So today was the first part of a ballet-filled weekend. Tomorrow we're going to see the Sukhishvili Dance Company -- traditional Georgian folk dancing taken to crazy extremes. I'll tell you all about it tomorrow.
But tonight we went to the Georgian State Ballet company's production of three of George Balanchine's pieces. This was very modern, very familiar. Balanchine, as you probably don't know, was the founder of the New York Ballet Company -- he was a choreographer and collaborator with Igor Stravinsky, and basically founded the American Ballet scene. What you also probably don't know is that he was Georgian: his original last name was Balanchivadze. Weird.
So. Aside from occasional clips of the Nutcracker on stage, I've never seen a true ballet. But I'm a fan of outmoded, dying esoteric art forms that masquerade as cultural acquisition projects for the very rich (I'm a poet, right?) so I thought I'd give it a shot. Plus, at just over $10.00 for floor-level seats, it seemed worth the price.
Ballet is... Pretty. Very pretty. It's not pyrotechnics. The dancers jump high, lift each other way into the air, and twirl for long periods of time, which looks (and must be) incredibly difficult... but I've seen more traditionally amazing feats of derring-do at the circus, and besides in this age of seen-it-all, matrix-style special effects, it's hard to be impressed by anything live. But the grace and beauty of the dancers is really worth watching.
And they really manage to tell a story. The first piece we saw, Serenade was beautiful and sad, with dancers circling each other and leaping, shrinking, collapsing on the ground, leaning on each other... The dancers were traditionally dressed, and there was no official "story" (the program simply said it was based on Balanchine's 'memories of St. Petersburg').
The second was a telling of how the muses brought their gifts to Apollo. It told that story effectively, and was also quite graceful and beautiful.
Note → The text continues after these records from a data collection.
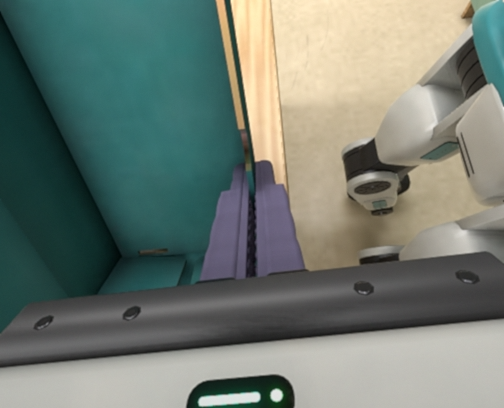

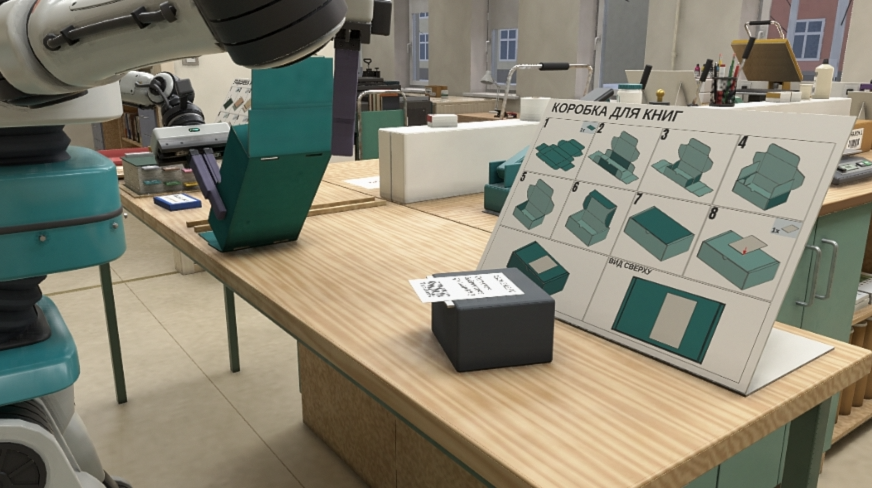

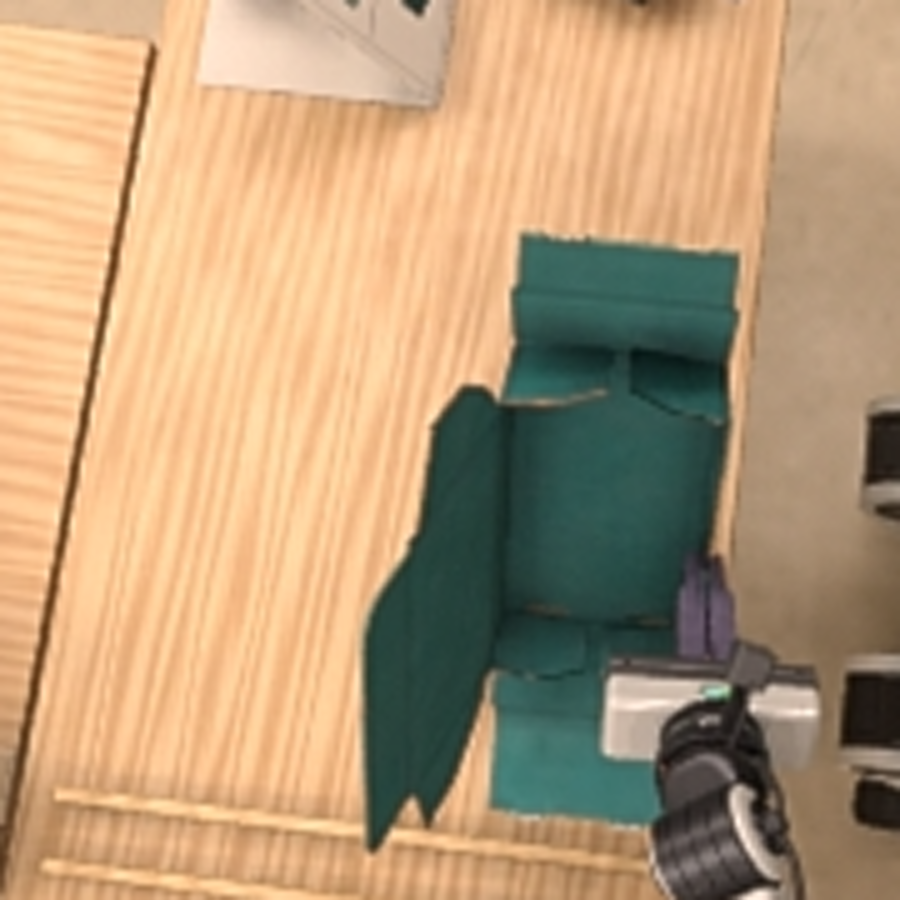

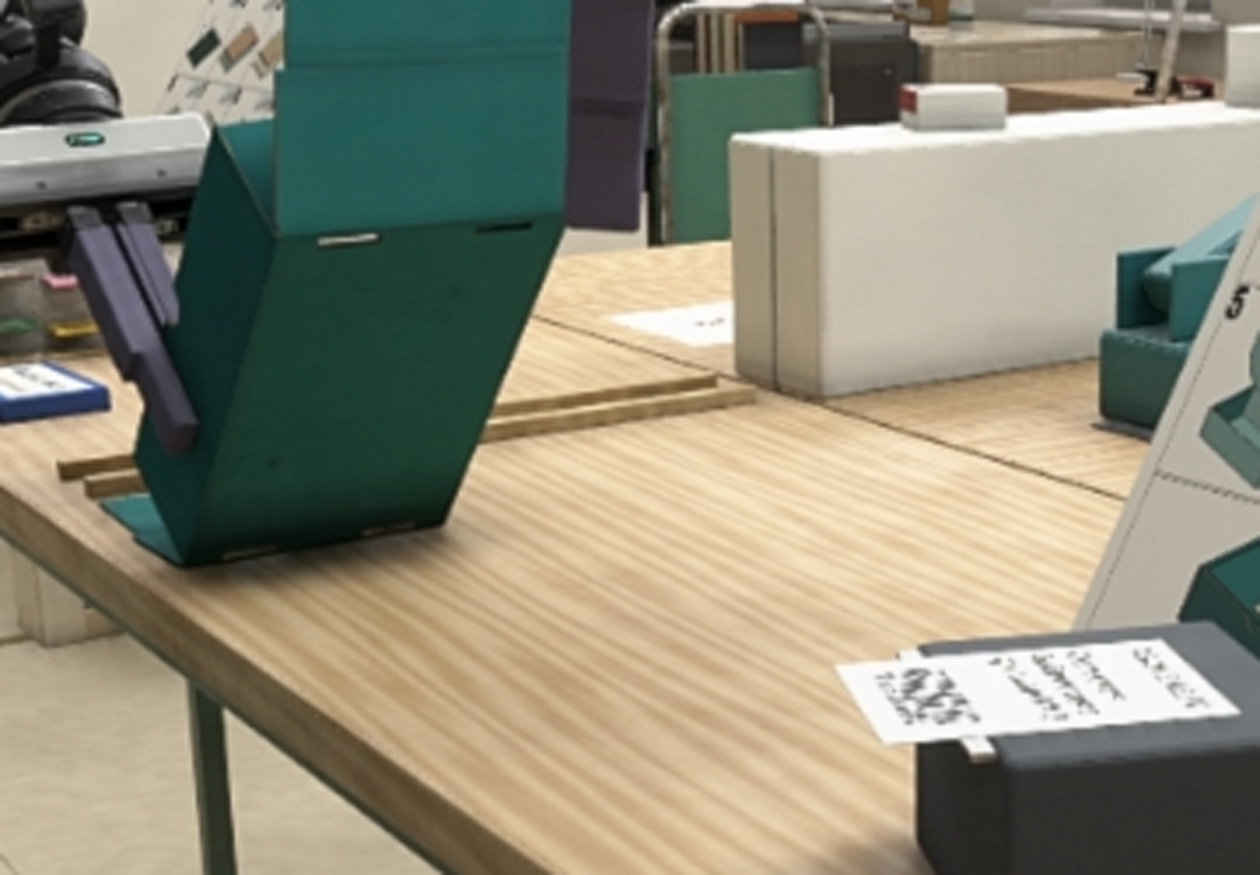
The last piece was a western. Men dressed as cowboys and women dressed as dance-hall ladies (*cough euphemism, cough*) sashayed and two-stepped, ballet style across the stage. Weird. I loved it. The wonderful orchestra built in all these old country folk songs.
Okay. But what made it great and strange was that it was all so familiar. Like a number of things in Georgia -- strange little vignettes, sitting on the bus, watching people cross the street, or children playing, or just wandering with K. back in the narrow streets near our little apartment, if you take out the strange letters and fonts, you could be in any European or American city. Some parts of Georgia are so familiar.
I'm sure the strangeness will present itself during tomorrow's dance performance.